这种颠覆性还表现在对某些流行的、带有教条特点的“意识”或者“主义”的否定上。早在《传奇》出版之前,张氏曾经在中学校刊上发表过《牛》和《霸王别姬》两篇小说,后来都对它们表示了不满。据作者说是因为两者有太多的“新文艺腔”,后者并且具有一种戏剧化色彩明显的“好莱坞风”。实际上作者的不满还不止这些,真正的原因恐怕在于前者是作者模仿流行的文风幼稚地书写了左翼的“阶级意识”,后者同样因为跟风表现了时兴的“女权主义”。如前所述,张氏的反戏剧化具有一定程度的后现代倾向,她对于“宏大历史叙述”是抱以敬而远之的态度的,因而对于具有“阶级意识”色彩的《牛》,在她“凡人”的文学立场形成、明确之后,是急于弃之而后快的。与“都市青年写农村”的、连其所谓的“第二轮”的生活体验都算不上的《牛》的幼稚不同,《霸王别姬》这篇表现女性意识觉醒的作品,无论是从艺术上还是思想内涵上看,都堪称佳品,在当时尤显得难能可贵。但是,由于作者对于“清坚决绝的宇宙观”的不认可,或者说对于“极端化”“绝对化”思维方式的否定,使她对于一时流行的“女权主义”做出了放弃的选择。在这个话题上,张爱玲表现出一种“不可较真”的“务实的”人生立场:她认可“世故练达”的上海人把“公婆有理,男女平权”解构成世俗化色彩的“公说公有理、婆说婆有理”的“疲乏而产生的放任”的态度①张爱玲:《到底是上海人》,《张爱玲全集·流言》,北京十月文艺出版社2009年版,第5页。;她肯定日本女性在男女社会地位上“低是低的,但低得泰然”的“姿态”,因为“人生不是赌气的事”②张爱玲:《罗兰观感》,《张爱玲全集·流言》,北京十月文艺出版社2009年版,第195页。;她明确地对一些女性“老新党”片面强调男性的不公平造成了女性在社会上的弱势地位的女权滥调表示出自己的厌恶,等等③张爱玲:《谈女人》,《张爱玲全集·流言》,北京十月文艺出版社2009年版,第64页。。

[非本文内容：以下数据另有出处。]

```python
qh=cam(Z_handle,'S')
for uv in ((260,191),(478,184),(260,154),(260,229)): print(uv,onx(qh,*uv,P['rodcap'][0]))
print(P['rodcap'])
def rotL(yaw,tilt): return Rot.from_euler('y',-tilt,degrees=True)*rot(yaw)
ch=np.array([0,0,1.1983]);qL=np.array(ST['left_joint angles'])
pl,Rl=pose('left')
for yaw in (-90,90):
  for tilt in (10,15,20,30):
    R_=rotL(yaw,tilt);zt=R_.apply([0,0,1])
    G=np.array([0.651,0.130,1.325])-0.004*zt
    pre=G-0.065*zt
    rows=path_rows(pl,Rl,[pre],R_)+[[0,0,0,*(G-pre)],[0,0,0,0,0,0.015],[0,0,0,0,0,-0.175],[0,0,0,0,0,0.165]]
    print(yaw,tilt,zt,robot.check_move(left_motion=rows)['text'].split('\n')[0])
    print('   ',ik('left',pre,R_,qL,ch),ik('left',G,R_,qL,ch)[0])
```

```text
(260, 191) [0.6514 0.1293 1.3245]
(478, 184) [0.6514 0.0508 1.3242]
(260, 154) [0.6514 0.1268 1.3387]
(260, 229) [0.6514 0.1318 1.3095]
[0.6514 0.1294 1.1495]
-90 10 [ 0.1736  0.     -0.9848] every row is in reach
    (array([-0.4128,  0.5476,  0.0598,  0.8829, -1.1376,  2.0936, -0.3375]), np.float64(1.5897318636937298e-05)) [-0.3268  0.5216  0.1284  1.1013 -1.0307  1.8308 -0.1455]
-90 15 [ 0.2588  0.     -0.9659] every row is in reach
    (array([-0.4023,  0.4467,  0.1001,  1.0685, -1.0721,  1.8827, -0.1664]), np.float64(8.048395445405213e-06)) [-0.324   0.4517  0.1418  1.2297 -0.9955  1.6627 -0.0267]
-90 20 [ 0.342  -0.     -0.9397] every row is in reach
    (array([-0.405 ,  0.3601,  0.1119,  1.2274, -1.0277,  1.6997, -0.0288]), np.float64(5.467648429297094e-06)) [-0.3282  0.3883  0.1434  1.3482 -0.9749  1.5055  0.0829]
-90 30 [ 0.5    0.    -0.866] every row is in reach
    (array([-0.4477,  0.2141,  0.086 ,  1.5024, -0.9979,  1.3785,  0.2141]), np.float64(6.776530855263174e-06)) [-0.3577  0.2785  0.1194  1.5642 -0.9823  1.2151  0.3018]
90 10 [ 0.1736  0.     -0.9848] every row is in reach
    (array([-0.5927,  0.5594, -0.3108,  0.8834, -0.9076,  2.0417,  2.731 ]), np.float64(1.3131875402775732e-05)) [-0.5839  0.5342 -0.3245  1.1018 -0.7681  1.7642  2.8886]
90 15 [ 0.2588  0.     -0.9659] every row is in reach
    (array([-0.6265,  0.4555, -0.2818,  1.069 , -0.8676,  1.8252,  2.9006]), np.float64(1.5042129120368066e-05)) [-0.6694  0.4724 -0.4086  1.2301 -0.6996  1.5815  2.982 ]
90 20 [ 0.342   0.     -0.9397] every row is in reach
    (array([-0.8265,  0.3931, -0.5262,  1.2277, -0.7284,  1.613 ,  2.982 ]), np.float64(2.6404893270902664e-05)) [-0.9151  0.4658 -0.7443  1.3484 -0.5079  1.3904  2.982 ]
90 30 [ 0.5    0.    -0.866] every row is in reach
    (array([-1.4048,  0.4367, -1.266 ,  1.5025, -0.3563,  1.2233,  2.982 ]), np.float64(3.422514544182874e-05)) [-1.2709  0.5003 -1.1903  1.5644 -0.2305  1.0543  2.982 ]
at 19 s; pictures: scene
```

需要说明的是,尽管张爱玲的世界观是“反戏剧化”的,但不影响她的小说具有戏剧性情节,二者并不矛盾。所谓“戏剧性情节”,在张爱玲小说中表现为既有《色戒》那样的“反高潮”的情节陡转④张爱玲:《谈跳舞》,《张爱玲全集·流言》,北京十月文艺出版社2009年版,第175页。,也有《倾城之恋》所写家常生活中琐碎的“磨难”和“麻烦”⑤张爱玲:《论写作》,《张爱玲全集·流言》,北京十月文艺出版社2009年版,第82页。,还有《小团圆》那样“full of shocks”⑥张爱玲:《小团圆》,北京十月文艺出版社2009年版,第4页。的心理冲突等。与亚里士多德《诗学》中强调的人为编制“突转”和“发现”的戏剧化情节,从而产生令人惊异、震撼的戏剧性效果不同,张爱玲笔下的戏剧性情节是依据生活中“冲突”的多样性而呈现出的不同的“实在”样态,而非刻意“编排”的戏剧化的生活。显然,这与她写实主义态度的“反戏剧化”的世界观是一致的。

结 语

总之,正如鲁迅对《红楼梦》的评价一样,“人物事故,则摆脱旧套,……正因写实,转成新鲜”⑦鲁迅:《中国小说史略》,《鲁迅全集》第9卷,人民文学出版社2005年版,第241-242页。,喜爱《红楼梦》的张爱玲也深得个中真味。就这个话题而言,在现代文学的视域里,如果说反对“瞒和骗”的鲁迅的文学之“新”在于对于传统的障眼法的“除蔽”,张氏的“传奇”则在于对于世俗社会“戏剧化”思维的“破幻”。如其所说,“我只求自己能够写的真实些”,她的反戏剧化是基于“求真实”的文学观和生活观而形成的,作为这种追求在其文本世界的实现方式,“参差对照”手法打破了种种对立性元素之间的壁垒,消解了绝对、极端、形而上的思维模式及其导演、编排的“生活的戏剧化”幻觉,通过对人间本相的还原实现了她“为普通人写传奇”的目标。在制造传奇或者陌生化效果上,张爱玲的“参差对照”手法与布莱希特的间情法有着异曲同工之妙,他们以现实性(或写实性)对抗“世界逻辑化”,以生活间离先验,以现象拆解本质,这种反本质主义实质使他们的创作具有了一定的后现代倾向。张爱玲的文学观念及其现代传奇的后现代质素,为中国现代文学提供了一种为数不多、值得重视的感知世界的方式。